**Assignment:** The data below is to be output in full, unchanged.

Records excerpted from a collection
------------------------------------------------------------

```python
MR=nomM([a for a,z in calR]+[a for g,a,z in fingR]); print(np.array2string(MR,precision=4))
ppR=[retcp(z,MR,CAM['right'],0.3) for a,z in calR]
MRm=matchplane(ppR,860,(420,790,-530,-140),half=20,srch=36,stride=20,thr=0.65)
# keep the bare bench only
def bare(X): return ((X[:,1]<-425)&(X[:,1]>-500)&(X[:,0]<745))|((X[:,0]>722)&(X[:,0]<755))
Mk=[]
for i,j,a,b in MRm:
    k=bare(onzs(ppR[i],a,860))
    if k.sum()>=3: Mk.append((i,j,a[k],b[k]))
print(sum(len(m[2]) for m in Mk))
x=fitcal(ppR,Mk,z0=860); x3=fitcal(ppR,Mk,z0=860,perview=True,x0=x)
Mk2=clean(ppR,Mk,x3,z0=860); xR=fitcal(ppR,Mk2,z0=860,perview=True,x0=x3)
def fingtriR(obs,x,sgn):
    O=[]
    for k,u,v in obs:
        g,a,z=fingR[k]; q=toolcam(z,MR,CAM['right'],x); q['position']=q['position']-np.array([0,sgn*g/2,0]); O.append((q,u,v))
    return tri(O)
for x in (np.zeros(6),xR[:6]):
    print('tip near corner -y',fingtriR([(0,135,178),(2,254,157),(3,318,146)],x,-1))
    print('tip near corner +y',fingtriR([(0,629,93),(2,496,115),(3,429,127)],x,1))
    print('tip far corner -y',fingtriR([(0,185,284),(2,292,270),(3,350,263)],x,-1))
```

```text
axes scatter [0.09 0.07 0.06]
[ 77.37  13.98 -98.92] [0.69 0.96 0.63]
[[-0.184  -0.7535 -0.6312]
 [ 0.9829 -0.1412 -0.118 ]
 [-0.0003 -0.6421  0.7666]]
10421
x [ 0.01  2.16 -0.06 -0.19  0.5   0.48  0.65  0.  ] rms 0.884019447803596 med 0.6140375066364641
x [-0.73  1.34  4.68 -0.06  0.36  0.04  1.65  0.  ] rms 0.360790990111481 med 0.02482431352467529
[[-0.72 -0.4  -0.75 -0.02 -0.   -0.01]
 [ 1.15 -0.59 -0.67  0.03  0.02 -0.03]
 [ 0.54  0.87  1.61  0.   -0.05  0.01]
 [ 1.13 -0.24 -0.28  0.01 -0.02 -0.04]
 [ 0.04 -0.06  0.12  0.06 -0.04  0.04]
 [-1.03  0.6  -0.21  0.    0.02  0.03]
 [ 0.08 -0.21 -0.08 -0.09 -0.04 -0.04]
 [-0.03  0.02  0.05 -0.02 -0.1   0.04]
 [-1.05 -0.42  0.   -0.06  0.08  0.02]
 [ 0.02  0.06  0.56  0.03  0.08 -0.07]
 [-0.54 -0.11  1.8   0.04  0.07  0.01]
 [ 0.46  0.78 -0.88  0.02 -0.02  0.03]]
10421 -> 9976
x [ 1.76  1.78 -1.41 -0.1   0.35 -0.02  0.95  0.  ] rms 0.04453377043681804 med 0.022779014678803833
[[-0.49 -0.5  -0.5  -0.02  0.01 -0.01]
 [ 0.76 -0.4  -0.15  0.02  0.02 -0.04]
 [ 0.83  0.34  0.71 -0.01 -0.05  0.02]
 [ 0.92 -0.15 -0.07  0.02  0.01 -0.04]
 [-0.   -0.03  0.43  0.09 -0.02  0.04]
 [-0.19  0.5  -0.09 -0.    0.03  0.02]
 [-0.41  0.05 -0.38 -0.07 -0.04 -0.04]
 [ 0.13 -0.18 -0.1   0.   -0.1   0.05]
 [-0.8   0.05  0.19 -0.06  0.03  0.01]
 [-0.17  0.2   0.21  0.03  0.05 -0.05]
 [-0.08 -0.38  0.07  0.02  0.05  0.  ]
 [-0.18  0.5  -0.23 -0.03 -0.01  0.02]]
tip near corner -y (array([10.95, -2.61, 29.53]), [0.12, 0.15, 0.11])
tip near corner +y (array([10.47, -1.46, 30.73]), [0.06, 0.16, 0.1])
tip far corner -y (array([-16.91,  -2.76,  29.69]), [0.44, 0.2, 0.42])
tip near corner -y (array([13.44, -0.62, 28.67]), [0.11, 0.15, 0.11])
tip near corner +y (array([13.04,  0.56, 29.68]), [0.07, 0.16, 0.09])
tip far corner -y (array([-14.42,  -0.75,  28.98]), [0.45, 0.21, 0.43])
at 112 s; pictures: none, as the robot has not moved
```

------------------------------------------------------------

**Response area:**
```python
MR=nomM([a for a,z in calR]+[a for g,a,z in fingR]); print(np.array2string(MR,precision=4))
ppR=[retcp(z,MR,CAM['right'],0.3) for a,z in calR]
MRm=matchplane(ppR,860,(420,790,-530,-140),half=20,srch=36,stride=20,thr=0.65)
# keep the bare bench only
def bare(X): return ((X[:,1]<-425)&(X[:,1]>-500)&(X[:,0]<745))|((X[:,0]>722)&(X[:,0]<755))
Mk=[]
for i,j,a,b in MRm:
    k=bare(onzs(ppR[i],a,860))
    if k.sum()>=3: Mk.append((i,j,a[k],b[k]))
print(sum(len(m[2]) for m in Mk))
x=fitcal(ppR,Mk,z0=860); x3=fitcal(ppR,Mk,z0=860,perview=True,x0=x)
Mk2=clean(ppR,Mk,x3,z0=860); xR=fitcal(ppR,Mk2,z0=860,perview=True,x0=x3)
def fingtriR(obs,x,sgn):
    O=[]
    for k,u,v in obs:
        g,a,z=fingR[k]; q=toolcam(z,MR,CAM['right'],x); q['position']=q['position']-np.array([0,sgn*g/2,0]); O.append((q,u,v))
    return tri(O)
for x in (np.zeros(6),xR[:6]):
    print('tip near corner -y',fingtriR([(0,135,178),(2,254,157),(3,318,146)],x,-1))
    print('tip near corner +y',fingtriR([(0,629,93),(2,496,115),(3,429,127)],x,1))
    print('tip far corner -y',fingtriR([(0,185,284),(2,292,270),(3,350,263)],x,-1))
```

```text
axes scatter [0.09 0.07 0.06]
[ 77.37  13.98 -98.92] [0.69 0.96 0.63]
[[-0.184  -0.7535 -0.6312]
 [ 0.9829 -0.1412 -0.118 ]
 [-0.0003 -0.6421  0.7666]]
10421
x [ 0.01  2.16 -0.06 -0.19  0.5   0.48  0.65  0.  ] rms 0.884019447803596 med 0.6140375066364641
x [-0.73  1.34  4.68 -0.06  0.36  0.04  1.65  0.  ] rms 0.360790990111481 med 0.02482431352467529
[[-0.72 -0.4  -0.75 -0.02 -0.   -0.01]
 [ 1.15 -0.59 -0.67  0.03  0.02 -0.03]
 [ 0.54  0.87  1.61  0.   -0.05  0.01]
 [ 1.13 -0.24 -0.28  0.01 -0.02 -0.04]
 [ 0.04 -0.06  0.12  0.06 -0.04  0.04]
 [-1.03  0.6  -0.21  0.    0.02  0.03]
 [ 0.08 -0.21 -0.08 -0.09 -0.04 -0.04]
 [-0.03  0.02  0.05 -0.02 -0.1   0.04]
 [-1.05 -0.42  0.   -0.06  0.08  0.02]
 [ 0.02  0.06  0.56  0.03  0.08 -0.07]
 [-0.54 -0.11  1.8   0.04  0.07  0.01]
 [ 0.46  0.78 -0.88  0.02 -0.02  0.03]]
10421 -> 9976
x [ 1.76  1.78 -1.41 -0.1   0.35 -0.02  0.95  0.  ] rms 0.04453377043681804 med 0.022779014678803833
[[-0.49 -0.5  -0.5  -0.02  0.01 -0.01]
 [ 0.76 -0.4  -0.15  0.02  0.02 -0.04]
 [ 0.83  0.34  0.71 -0.01 -0.05  0.02]
 [ 0.92 -0.15 -0.07  0.02  0.01 -0.04]
 [-0.   -0.03  0.43  0.09 -0.02  0.04]
 [-0.19  0.5  -0.09 -0.    0.03  0.02]
 [-0.41  0.05 -0.38 -0.07 -0.04 -0.04]
 [ 0.13 -0.18 -0.1   0.   -0.1   0.05]
 [-0.8   0.05  0.19 -0.06  0.03  0.01]
 [-0.17  0.2   0.21  0.03  0.05 -0.05]
 [-0.08 -0.38  0.07  0.02  0.05  0.  ]
 [-0.18  0.5  -0.23 -0.03 -0.01  0.02]]
tip near corner -y (array([10.95, -2.61, 29.53]), [0.12, 0.15, 0.11])
tip near corner +y (array([10.47, -1.46, 30.73]), [0.06, 0.16, 0.1])
tip far corner -y (array([-16.91,  -2.76,  29.69]), [0.44, 0.2, 0.42])
tip near corner -y (array([13.44, -0.62, 28.67]), [0.11, 0.15, 0.11])
tip near corner +y (array([13.04,  0.56, 29.68]), [0.07, 0.16, 0.09])
tip far corner -y (array([-14.42,  -0.75,  28.98]), [0.45, 0.21, 0.43])
at 112 s; pictures: none, as the robot has not moved
```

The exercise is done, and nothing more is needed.